The Silicon Valley favorite has a banner year

AKQA’s Cannes wins reflect the agency’s particular strengths in mobile and social. The gold Lion-winning Heineken Star Player game, for example, upped the profile of the beer brand’s UEFA Champions League sponsorship by letting soccer fans participate, in real time, in upcoming plays. Users could also access the app from Heineken’s Facebook page, and boast about their wins on the social network, whether they were participating via smartphone, tablet, or computer.

“The more you can marry [social and mobile], the better the experience will be,” says AKQA chief creative officer Rei Inamoto.

The independent shop, majority owned by private investment firm General Atlantic, also has aknack for growing assignments that start small. Its work for Nike began some 12 years ago on a project in the under-$100,000 range. Other decade-long clients include Visa and Xbox.“We’ve found mobile has a halo effect,” says Ahmed, citing the Royal Bank of Scotland as one client that increased its work based on the success of a mobile assignment. Now, AKQA is also working on social media and in-branch digital signage for the bank.


And Clorox, which hired AKQA to work on its paid search in November 2010, this year expanded that assignment, after a pitch, to include digital media buying—a relatively new area of focus and significant area of growth for the agency. Clorox spent $13 million on online display ads in the first half of 2011 alone, plus an additional $1.75 million on paid search, according to Kantar Media estimates.

Clients are also quick to cite the agency’s ties to Bay Area tech companies as an asset. In October, Fortune anointed Bedecarre “Silicon Valley’s favorite adman.” And Torrence Boone, managing director of agency business development at Google, says that AKQA is “one of the most sophisticated of the agencies in terms of how to leverage digital platforms. . . for their clients.”

At a time when companies are competing for digital talent, AKQA is hiring aggressively. This year it broke the 1,000 employees mark, including new creative directors from more traditional agencies like Taxi and TBWA.

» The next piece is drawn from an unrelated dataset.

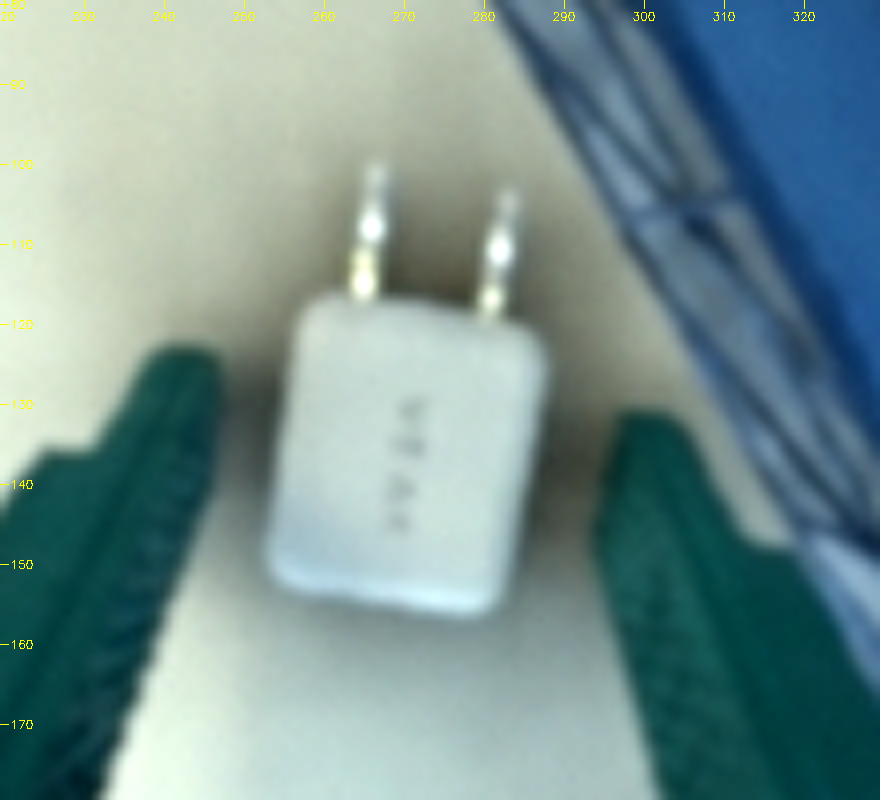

Of course, no agency is invincible. Smirnoff and Western Union, for instance, both stopped working with the shop this year. Daniel Bonner, one of AKQA’s European CCOs, left after 14 years for Razorfish. Ginny Golden, a creative director in the D.C. office, and creative lead on its successful VW account, left for Wieden + Kennedy in Portland, Ore.

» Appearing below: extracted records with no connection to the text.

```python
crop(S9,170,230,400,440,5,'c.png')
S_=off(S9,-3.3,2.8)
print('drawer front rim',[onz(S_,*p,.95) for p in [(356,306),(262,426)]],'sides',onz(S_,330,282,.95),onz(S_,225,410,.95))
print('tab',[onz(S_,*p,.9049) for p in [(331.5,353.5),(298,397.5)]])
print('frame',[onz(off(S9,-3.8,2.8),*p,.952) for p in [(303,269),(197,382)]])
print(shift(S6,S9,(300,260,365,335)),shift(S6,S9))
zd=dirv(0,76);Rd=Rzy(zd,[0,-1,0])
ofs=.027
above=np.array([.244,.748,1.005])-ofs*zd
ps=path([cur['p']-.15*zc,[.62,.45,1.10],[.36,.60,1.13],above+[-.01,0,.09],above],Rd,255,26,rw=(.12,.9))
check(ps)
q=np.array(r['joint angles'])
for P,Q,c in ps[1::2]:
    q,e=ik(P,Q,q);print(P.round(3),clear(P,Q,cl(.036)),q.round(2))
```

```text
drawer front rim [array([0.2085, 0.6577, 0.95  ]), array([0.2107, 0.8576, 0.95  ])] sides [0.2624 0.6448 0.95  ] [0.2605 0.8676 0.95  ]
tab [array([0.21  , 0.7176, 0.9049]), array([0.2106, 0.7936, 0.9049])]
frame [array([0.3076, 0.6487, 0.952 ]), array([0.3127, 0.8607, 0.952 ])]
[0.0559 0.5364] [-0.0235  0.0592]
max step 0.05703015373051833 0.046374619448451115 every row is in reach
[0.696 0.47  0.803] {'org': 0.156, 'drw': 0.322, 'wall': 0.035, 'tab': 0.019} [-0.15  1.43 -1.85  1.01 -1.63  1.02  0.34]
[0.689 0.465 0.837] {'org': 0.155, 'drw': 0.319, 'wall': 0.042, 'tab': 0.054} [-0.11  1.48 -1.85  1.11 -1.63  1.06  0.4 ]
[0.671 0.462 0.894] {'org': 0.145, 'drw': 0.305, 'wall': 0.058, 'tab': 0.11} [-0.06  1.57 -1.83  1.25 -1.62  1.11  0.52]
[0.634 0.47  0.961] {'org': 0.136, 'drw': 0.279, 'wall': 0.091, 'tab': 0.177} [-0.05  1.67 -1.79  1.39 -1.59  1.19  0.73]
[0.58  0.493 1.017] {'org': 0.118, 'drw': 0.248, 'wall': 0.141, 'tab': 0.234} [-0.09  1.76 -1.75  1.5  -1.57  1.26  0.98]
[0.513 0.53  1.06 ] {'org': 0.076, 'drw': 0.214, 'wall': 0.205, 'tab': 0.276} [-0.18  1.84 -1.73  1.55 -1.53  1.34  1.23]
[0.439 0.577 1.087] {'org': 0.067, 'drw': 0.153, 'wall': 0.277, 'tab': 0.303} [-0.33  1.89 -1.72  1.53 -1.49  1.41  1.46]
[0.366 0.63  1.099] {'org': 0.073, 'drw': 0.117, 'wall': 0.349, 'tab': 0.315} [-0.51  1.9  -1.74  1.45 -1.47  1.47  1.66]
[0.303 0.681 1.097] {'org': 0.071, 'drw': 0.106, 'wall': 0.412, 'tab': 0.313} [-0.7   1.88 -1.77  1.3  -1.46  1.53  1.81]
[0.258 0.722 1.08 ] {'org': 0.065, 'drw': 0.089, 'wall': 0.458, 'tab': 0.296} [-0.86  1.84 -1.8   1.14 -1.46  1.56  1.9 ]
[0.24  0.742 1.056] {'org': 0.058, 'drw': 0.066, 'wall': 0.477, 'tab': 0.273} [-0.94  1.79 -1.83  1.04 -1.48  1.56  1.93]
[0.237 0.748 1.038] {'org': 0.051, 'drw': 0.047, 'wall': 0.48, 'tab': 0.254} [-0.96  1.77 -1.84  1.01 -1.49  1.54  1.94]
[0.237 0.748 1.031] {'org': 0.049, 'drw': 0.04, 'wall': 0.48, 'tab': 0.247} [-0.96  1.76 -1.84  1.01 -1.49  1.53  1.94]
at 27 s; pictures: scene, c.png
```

But its successes far outshine the rough spots—which makes the agency a prime target for acquisition. It has yet to succumb to the overtures of holding companies, in part because the right deal hasn’t come along. But independence is also a point of pride. “We have to earn our right to work on every single brand . . . because we don’t have a sugar daddy, a holding company, a pipeline of different clients,” says Ahmed.

“We have no plans to sell,” adds Bedecarre, “but that hasn’t stopped people in the last 10 years from asking.”